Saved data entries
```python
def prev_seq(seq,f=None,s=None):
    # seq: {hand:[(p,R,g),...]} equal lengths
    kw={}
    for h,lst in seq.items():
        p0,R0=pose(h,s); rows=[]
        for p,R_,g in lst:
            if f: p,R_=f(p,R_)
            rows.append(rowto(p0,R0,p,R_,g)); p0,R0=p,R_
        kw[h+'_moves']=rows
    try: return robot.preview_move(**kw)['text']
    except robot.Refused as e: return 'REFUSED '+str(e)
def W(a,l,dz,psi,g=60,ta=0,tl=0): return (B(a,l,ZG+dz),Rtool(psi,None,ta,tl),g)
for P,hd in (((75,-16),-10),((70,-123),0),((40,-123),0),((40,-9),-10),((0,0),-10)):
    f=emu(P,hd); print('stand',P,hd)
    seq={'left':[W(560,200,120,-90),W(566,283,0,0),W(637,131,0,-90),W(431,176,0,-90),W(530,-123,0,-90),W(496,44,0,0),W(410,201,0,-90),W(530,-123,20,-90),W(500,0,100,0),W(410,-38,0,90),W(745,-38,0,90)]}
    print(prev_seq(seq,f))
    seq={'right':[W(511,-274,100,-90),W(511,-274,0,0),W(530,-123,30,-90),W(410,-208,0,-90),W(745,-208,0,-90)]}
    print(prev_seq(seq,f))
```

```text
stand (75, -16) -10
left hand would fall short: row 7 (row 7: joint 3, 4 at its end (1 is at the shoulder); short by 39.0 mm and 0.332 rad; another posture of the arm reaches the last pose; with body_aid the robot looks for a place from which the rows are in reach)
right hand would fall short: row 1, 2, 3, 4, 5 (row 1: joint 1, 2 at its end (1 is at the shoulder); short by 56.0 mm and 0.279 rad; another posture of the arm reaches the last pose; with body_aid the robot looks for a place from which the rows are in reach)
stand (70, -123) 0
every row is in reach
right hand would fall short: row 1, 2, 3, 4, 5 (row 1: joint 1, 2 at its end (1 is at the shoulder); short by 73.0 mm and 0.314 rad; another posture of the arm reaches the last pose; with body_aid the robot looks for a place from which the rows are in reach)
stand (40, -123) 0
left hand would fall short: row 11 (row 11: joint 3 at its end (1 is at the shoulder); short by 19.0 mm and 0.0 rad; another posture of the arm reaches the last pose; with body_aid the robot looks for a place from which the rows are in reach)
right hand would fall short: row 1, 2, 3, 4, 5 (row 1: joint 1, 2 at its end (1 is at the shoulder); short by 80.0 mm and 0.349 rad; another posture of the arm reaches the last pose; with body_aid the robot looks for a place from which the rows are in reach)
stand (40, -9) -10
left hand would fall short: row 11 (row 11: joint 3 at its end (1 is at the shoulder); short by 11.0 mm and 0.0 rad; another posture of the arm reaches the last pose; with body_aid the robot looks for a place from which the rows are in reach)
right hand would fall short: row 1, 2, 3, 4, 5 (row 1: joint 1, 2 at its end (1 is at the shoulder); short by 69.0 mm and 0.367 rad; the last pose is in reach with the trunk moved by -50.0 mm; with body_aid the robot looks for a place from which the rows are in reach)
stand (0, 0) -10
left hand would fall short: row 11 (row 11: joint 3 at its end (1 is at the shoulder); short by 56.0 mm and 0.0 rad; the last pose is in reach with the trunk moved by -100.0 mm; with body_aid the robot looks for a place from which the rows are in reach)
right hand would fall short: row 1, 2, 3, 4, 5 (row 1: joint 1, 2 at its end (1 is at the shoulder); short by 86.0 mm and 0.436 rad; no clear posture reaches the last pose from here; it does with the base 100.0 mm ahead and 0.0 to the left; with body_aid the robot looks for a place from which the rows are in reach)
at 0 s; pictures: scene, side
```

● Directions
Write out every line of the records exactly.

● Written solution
```python
def prev_seq(seq,f=None,s=None):
    # seq: {hand:[(p,R,g),...]} equal lengths
    kw={}
    for h,lst in seq.items():
        p0,R0=pose(h,s); rows=[]
        for p,R_,g in lst:
            if f: p,R_=f(p,R_)
            rows.append(rowto(p0,R0,p,R_,g)); p0,R0=p,R_
        kw[h+'_moves']=rows
    try: return robot.preview_move(**kw)['text']
    except robot.Refused as e: return 'REFUSED '+str(e)
def W(a,l,dz,psi,g=60,ta=0,tl=0): return (B(a,l,ZG+dz),Rtool(psi,None,ta,tl),g)
for P,hd in (((75,-16),-10),((70,-123),0),((40,-123),0),((40,-9),-10),((0,0),-10)):
    f=emu(P,hd); print('stand',P,hd)
    seq={'left':[W(560,200,120,-90),W(566,283,0,0),W(637,131,0,-90),W(431,176,0,-90),W(530,-123,0,-90),W(496,44,0,0),W(410,201,0,-90),W(530,-123,20,-90),W(500,0,100,0),W(410,-38,0,90),W(745,-38,0,90)]}
    print(prev_seq(seq,f))
    seq={'right':[W(511,-274,100,-90),W(511,-274,0,0),W(530,-123,30,-90),W(410,-208,0,-90),W(745,-208,0,-90)]}
    print(prev_seq(seq,f))
```

```text
stand (75, -16) -10
left hand would fall short: row 7 (row 7: joint 3, 4 at its end (1 is at the shoulder); short by 39.0 mm and 0.332 rad; another posture of the arm reaches the last pose; with body_aid the robot looks for a place from which the rows are in reach)
right hand would fall short: row 1, 2, 3, 4, 5 (row 1: joint 1, 2 at its end (1 is at the shoulder); short by 56.0 mm and 0.279 rad; another posture of the arm reaches the last pose; with body_aid the robot looks for a place from which the rows are in reach)
stand (70, -123) 0
every row is in reach
right hand would fall short: row 1, 2, 3, 4, 5 (row 1: joint 1, 2 at its end (1 is at the shoulder); short by 73.0 mm and 0.314 rad; another posture of the arm reaches the last pose; with body_aid the robot looks for a place from which the rows are in reach)
stand (40, -123) 0
left hand would fall short: row 11 (row 11: joint 3 at its end (1 is at the shoulder); short by 19.0 mm and 0.0 rad; another posture of the arm reaches the last pose; with body_aid the robot looks for a place from which the rows are in reach)
right hand would fall short: row 1, 2, 3, 4, 5 (row 1: joint 1, 2 at its end (1 is at the shoulder); short by 80.0 mm and 0.349 rad; another posture of the arm reaches the last pose; with body_aid the robot looks for a place from which the rows are in reach)
stand (40, -9) -10
left hand would fall short: row 11 (row 11: joint 3 at its end (1 is at the shoulder); short by 11.0 mm and 0.0 rad; another posture of the arm reaches the last pose; with body_aid the robot looks for a place from which the rows are in reach)
right hand would fall short: row 1, 2, 3, 4, 5 (row 1: joint 1, 2 at its end (1 is at the shoulder); short by 69.0 mm and 0.367 rad; the last pose is in reach with the trunk moved by -50.0 mm; with body_aid the robot looks for a place from which the rows are in reach)
stand (0, 0) -10
left hand would fall short: row 11 (row 11: joint 3 at its end (1 is at the shoulder); short by 56.0 mm and 0.0 rad; the last pose is in reach with the trunk moved by -100.0 mm; with body_aid the robot looks for a place from which the rows are in reach)
right hand would fall short: row 1, 2, 3, 4, 5 (row 1: joint 1, 2 at its end (1 is at the shoulder); short by 86.0 mm and 0.436 rad; no clear posture reaches the last pose from here; it does with the base 100.0 mm ahead and 0.0 to the left; with body_aid the robot looks for a place from which the rows are in reach)
at 0 s; pictures: scene, side
```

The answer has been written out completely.